Plaintiffs urge that the language "Action . . . may be maintained" evidences an *795 intent same not be subject to removal contending that removal precludes "maintaining" the action in the state Court. The following treatment of said contention by the Court in Hill v. Moss-American, Inc., supra, warrants adoption by this Court wherein the Court stated:

"Quite a different situation obtains in the case of FLS Act. No mention of removal is made in the Act itself and no reference is made to it in the general removal or other federal statutes. By the amendatory language of § 1441(a) removal jurisdiction exists in any case of which the federal district court has original jurisdiction except as otherwise expressly provided by Act of Congress. The command of this language is indisputably clear so that nothing short of an express statutory provision may preclude removal. This renders, in our view, irrelevant the correct meaning of the word `maintain' which is susceptible of two possible, reasonable interpretations, either to commence or to prosecute to conclusion, for neither connotation expressly negatives removal. We must reject a construction of a word or words which would imply a Congressional intent against removal since Congress itself has plainly declared that denial of removal must be `expressly provided'."

See also, Anthony v. West Coast Drug Company, 331 F. Supp. 1279 (W.D.Wash.1971). The rationale developed in Hill v. Moss-American, supra, is stated by the textwriter in Wright, Miller & Cooper, Federal Practice and Procedure: Jurisdiction § 3729 as follows:

"The courts allowing removal have argued that the language in the FLSA permitting actions to be `maintained' in state or federal court (1) imply only that actions may be commenced in either court, and does not grant a right to prosecute the case to conclusion in the chosen forum, and (2) does not constitute an express provision prohibiting removal, as is required by the general removal statute, Section 1441(a)."

This Court after considering further development of the law in the almost twelve years since it last considered the issue whether a FLSA case filed in a state Court can be removed to a Federal Court determines that during such period the statutes in question[3] have not been amended and the question remains unresolved by the Supreme Court of the United States or by the Court of Appeals of the Tenth Circuit.[4] It is thus determined that the Court should adopt its holding in Goettel v. Glenn Berry Mfrs., Inc., supra, wherein it stated:

"Thus, though provision has been made in the Act for dual and concurrent jurisdiction between State and Federal Courts of actions brought under the Act, such provision does not render the action non-removable. The action falls within that category of cases stated by Congress to be removable at the option of the defendant and no express provision exists prohibiting or inhibiting such removal."
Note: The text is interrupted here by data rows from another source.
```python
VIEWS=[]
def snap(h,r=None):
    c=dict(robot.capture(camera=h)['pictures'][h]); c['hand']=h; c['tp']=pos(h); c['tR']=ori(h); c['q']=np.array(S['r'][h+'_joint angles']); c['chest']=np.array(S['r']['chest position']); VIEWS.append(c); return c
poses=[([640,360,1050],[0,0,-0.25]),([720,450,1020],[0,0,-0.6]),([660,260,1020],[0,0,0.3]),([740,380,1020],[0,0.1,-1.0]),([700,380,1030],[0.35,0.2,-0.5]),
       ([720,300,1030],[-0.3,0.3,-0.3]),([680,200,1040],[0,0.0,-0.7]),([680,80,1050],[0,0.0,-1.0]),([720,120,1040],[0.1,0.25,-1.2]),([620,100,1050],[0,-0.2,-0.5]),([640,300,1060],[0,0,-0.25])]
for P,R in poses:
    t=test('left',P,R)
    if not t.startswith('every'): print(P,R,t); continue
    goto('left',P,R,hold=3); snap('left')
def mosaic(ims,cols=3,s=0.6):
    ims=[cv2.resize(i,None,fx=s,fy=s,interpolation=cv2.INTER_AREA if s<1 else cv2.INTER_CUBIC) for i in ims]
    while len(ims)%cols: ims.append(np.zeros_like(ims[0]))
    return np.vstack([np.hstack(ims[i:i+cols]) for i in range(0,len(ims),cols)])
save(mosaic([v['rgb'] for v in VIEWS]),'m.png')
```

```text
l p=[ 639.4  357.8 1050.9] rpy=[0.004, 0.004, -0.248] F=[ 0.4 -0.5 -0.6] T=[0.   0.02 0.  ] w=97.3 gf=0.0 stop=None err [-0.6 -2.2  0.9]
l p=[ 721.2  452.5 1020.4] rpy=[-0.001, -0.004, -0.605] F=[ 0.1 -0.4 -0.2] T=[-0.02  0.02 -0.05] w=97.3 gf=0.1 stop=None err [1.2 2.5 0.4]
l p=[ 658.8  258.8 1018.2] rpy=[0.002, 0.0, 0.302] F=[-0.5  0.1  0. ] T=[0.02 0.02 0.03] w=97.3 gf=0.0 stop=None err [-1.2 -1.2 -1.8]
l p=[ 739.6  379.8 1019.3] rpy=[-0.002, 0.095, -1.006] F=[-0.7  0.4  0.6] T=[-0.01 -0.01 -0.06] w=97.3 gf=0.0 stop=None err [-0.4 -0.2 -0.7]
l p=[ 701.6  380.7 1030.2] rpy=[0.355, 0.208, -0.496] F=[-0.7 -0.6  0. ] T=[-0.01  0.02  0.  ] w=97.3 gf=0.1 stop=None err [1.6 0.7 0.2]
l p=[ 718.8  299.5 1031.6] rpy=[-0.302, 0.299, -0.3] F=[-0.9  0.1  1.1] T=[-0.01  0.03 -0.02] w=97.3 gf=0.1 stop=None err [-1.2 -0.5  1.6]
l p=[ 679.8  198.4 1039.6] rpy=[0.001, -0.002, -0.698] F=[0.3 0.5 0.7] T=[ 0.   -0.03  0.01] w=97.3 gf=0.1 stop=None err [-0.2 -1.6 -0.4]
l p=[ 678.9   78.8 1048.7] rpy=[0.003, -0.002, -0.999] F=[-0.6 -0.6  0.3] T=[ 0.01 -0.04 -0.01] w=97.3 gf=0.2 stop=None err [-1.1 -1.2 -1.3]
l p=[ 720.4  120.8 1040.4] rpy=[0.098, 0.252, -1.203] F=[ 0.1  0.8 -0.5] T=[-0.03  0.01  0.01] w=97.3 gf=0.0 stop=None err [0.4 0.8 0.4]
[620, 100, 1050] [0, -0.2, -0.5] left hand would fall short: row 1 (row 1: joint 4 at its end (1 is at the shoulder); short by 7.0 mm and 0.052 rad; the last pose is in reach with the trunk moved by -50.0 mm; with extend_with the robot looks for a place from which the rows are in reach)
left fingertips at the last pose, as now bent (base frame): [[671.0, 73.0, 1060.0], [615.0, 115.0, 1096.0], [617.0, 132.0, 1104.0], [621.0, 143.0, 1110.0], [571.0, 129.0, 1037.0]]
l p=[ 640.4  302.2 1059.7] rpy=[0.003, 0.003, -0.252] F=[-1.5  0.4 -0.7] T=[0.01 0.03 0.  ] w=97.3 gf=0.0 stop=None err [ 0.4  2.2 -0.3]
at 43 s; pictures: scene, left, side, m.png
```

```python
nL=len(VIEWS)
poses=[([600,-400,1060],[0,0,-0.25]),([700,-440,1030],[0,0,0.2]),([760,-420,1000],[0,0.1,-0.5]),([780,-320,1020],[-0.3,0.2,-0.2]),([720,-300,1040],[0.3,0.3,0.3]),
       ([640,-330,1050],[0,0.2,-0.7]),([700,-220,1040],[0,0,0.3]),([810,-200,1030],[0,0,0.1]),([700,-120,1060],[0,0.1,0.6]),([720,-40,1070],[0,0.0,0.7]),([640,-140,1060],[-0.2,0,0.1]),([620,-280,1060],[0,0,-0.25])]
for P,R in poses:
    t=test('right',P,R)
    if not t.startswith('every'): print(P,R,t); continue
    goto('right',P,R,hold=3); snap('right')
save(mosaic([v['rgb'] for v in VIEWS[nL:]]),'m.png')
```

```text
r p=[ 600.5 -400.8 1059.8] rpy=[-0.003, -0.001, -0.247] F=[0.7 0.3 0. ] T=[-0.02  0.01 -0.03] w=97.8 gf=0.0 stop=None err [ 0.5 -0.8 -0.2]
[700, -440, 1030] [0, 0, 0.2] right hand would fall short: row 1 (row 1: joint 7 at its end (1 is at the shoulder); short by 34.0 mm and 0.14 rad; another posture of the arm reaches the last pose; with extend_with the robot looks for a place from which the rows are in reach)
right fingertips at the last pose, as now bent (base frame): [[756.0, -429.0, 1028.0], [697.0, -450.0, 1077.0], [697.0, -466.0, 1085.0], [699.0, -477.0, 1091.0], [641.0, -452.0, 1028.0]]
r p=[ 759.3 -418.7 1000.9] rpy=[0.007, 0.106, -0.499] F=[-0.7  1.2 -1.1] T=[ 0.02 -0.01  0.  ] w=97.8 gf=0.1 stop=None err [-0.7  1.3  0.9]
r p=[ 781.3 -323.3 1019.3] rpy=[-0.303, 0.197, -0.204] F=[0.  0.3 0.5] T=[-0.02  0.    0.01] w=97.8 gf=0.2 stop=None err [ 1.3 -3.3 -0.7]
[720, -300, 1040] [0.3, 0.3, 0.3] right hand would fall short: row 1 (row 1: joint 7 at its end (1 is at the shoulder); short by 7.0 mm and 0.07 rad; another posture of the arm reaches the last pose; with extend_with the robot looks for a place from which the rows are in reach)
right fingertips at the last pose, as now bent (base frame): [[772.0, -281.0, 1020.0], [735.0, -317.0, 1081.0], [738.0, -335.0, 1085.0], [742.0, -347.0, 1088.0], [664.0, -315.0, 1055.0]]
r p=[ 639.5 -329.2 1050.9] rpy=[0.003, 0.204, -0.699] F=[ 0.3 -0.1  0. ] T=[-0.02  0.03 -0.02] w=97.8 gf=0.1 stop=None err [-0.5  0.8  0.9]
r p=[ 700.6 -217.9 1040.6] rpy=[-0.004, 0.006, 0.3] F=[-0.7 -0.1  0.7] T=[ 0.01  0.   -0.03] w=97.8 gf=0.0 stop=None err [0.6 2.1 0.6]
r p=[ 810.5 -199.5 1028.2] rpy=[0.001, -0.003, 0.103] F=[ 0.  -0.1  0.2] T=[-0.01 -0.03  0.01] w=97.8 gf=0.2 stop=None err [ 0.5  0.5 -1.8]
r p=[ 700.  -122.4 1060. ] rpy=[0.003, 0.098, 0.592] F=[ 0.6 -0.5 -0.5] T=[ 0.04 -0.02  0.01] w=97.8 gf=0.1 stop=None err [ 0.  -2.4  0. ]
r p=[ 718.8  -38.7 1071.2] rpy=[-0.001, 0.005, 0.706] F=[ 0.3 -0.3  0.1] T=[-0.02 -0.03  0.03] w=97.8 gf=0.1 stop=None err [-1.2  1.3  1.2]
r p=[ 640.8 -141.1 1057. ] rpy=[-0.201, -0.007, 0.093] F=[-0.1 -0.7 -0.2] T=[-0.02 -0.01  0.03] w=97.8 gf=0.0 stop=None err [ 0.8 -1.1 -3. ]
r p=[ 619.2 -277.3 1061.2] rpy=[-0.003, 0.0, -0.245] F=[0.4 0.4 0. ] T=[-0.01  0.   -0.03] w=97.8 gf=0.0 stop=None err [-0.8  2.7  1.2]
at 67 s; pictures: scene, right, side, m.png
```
For the foregoing reasons the Motions to Remand filed by Plaintiffs in each of the three cases herein are denied.


[1] The Complaint filed in State Court properly states Federal Court jurisdiction pursuant to 28 U.S.C. § 1337 for a FLSA case.

[2] Said statute provides:

"Except as otherwise expressly provided by Act of Congress, any civil action brought in a State court of which the district courts of the United States have original jurisdiction, may be removed by the defendant or defendants, to the district court of the United States for the district and division embracing the place where such action is pending." (Emphasis supplied)

[3] 28 U.S.C. § 1441(a) and 29 U.S.C. § 216(b).

[4] The Court is unable to find that any Circuit Court has ruled on the question in point since the 1948 amendment to 28 U.S.C. § 1441(a).